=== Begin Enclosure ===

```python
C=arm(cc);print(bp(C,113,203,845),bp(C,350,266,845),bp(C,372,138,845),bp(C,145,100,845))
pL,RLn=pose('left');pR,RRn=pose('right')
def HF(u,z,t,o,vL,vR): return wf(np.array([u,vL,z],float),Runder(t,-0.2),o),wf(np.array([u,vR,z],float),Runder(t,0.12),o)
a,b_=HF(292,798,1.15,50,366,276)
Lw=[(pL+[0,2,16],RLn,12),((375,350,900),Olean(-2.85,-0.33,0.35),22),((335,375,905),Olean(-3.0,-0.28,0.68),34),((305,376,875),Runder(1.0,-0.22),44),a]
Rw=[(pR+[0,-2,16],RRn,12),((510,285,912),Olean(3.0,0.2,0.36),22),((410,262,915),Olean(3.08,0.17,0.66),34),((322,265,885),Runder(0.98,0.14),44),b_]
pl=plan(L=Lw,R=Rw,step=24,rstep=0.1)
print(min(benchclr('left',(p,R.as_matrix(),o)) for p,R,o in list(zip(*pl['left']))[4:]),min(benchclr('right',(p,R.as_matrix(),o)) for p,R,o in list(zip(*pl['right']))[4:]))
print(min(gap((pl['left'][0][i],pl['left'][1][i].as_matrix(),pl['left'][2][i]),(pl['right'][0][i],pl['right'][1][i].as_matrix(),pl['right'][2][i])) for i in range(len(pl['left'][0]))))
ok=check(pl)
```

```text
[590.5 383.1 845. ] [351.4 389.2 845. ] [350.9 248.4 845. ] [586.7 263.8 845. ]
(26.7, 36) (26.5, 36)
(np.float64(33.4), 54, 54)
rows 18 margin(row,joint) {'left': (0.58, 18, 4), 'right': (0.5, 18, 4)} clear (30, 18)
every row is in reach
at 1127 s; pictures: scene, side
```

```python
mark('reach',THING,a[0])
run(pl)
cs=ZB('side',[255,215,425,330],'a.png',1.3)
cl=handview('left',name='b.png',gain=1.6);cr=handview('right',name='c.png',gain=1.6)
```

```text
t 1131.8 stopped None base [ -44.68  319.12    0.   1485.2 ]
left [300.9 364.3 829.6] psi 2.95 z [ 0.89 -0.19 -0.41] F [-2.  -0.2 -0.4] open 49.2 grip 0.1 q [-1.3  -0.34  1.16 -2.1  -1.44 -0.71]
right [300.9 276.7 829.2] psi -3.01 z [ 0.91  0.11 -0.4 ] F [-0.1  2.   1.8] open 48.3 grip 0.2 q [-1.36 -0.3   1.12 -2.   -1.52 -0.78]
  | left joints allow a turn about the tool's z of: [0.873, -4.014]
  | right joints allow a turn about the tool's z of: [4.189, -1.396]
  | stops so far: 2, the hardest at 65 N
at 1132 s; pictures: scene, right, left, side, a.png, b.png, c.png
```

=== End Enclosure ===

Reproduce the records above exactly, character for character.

```python
C=arm(cc);print(bp(C,113,203,845),bp(C,350,266,845),bp(C,372,138,845),bp(C,145,100,845))
pL,RLn=pose('left');pR,RRn=pose('right')
def HF(u,z,t,o,vL,vR): return wf(np.array([u,vL,z],float),Runder(t,-0.2),o),wf(np.array([u,vR,z],float),Runder(t,0.12),o)
a,b_=HF(292,798,1.15,50,366,276)
Lw=[(pL+[0,2,16],RLn,12),((375,350,900),Olean(-2.85,-0.33,0.35),22),((335,375,905),Olean(-3.0,-0.28,0.68),34),((305,376,875),Runder(1.0,-0.22),44),a]
Rw=[(pR+[0,-2,16],RRn,12),((510,285,912),Olean(3.0,0.2,0.36),22),((410,262,915),Olean(3.08,0.17,0.66),34),((322,265,885),Runder(0.98,0.14),44),b_]
pl=plan(L=Lw,R=Rw,step=24,rstep=0.1)
print(min(benchclr('left',(p,R.as_matrix(),o)) for p,R,o in list(zip(*pl['left']))[4:]),min(benchclr('right',(p,R.as_matrix(),o)) for p,R,o in list(zip(*pl['right']))[4:]))
print(min(gap((pl['left'][0][i],pl['left'][1][i].as_matrix(),pl['left'][2][i]),(pl['right'][0][i],pl['right'][1][i].as_matrix(),pl['right'][2][i])) for i in range(len(pl['left'][0]))))
ok=check(pl)
```

```text
[590.5 383.1 845. ] [351.4 389.2 845. ] [350.9 248.4 845. ] [586.7 263.8 845. ]
(26.7, 36) (26.5, 36)
(np.float64(33.4), 54, 54)
rows 18 margin(row,joint) {'left': (0.58, 18, 4), 'right': (0.5, 18, 4)} clear (30, 18)
every row is in reach
at 1127 s; pictures: scene, side
```

```python
mark('reach',THING,a[0])
run(pl)
cs=ZB('side',[255,215,425,330],'a.png',1.3)
cl=handview('left',name='b.png',gain=1.6);cr=handview('right',name='c.png',gain=1.6)
```

```text
t 1131.8 stopped None base [ -44.68  319.12    0.   1485.2 ]
left [300.9 364.3 829.6] psi 2.95 z [ 0.89 -0.19 -0.41] F [-2.  -0.2 -0.4] open 49.2 grip 0.1 q [-1.3  -0.34  1.16 -2.1  -1.44 -0.71]
right [300.9 276.7 829.2] psi -3.01 z [ 0.91  0.11 -0.4 ] F [-0.1  2.   1.8] open 48.3 grip 0.2 q [-1.36 -0.3   1.12 -2.   -1.52 -0.78]
  | left joints allow a turn about the tool's z of: [0.873, -4.014]
  | right joints allow a turn about the tool's z of: [4.189, -1.396]
  | stops so far: 2, the hardest at 65 N
at 1132 s; pictures: scene, right, left, side, a.png, b.png, c.png
```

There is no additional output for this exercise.